Ноах оставил в мэрии фуражку, капитанские погоны, значок и пояс с пустой кобурой. Уволен так уволен – теперь появление на публике в полицейской форме считалось бы нарушением закона. Обычно многолюдный городской центр с его дорогущими бутиками, универмагами, салонами и киосками ультрасовременных гаджетов был отчего-то пуст; разряженные манекены в модных дырявых джинсах и невесомо легких платьицах неподъемной цены сочувственными взглядами провожали разжалованного начальника полиции.

Возле киоска мобильных телефонов Метцель вспомнил, что должен купить новый аппарат: прежний, казенный, придется сдать в самое ближайшее время.
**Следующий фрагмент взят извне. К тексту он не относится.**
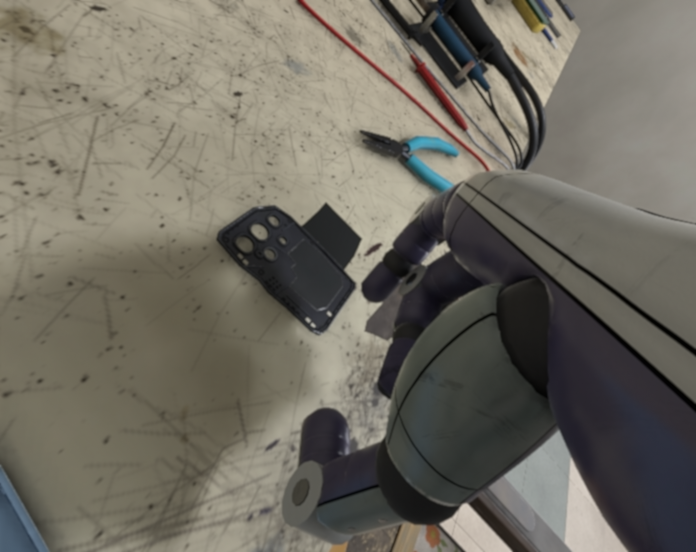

И не только телефон – почему-то он лишь в этот момент впервые осознал огромность случившейся с ним перемены. По сути все двадцать лет своей взрослой жизни, если считать с окончания школы, Ноах Метцель провел на государственной службе. Полицейское училище, форма новобранца, сержантские лычки, офицерские курсы… Казенная одежда, казенный автомобиль, казенное оружие, казенный телефон, казенный оклад, казенные лагеря отдыха для детей, казенная жизнь.

Дело даже не в деньгах: на зарплату госслужащего не разгуляешься. Дело в особой уверенности, в чувстве заведомой защищенности, которую дает принадлежность к мощной машине государства, во всеоружии его бюрократических учреждений и властных механизмов, его армейских батальонов, тюрем, школ, больниц, министерств, от лица и во имя которых ты уполномочен действовать и жить. Это как будто опираться на несокрушимую стену… На стену, которая вдруг одним махом отодвинулась от тебя – и не просто отодвинулась, но еще и ощетинилась тысячами ядовитых шипов, словно давая понять отверженному человеку, чтоб и не думал приближаться.

– Мне нужен новый телефон, – сказал он улыбчивому пареньку в киоске.

Паренек отложил книгу.

– Вы пришли в нужное место, поздравляю! У нас как раз большущие скидки. С сохранением номера?

Метцель задумался. В принципе, номер могут тоже отнять…

– Н-не знаю… можно оставить это решение на потом?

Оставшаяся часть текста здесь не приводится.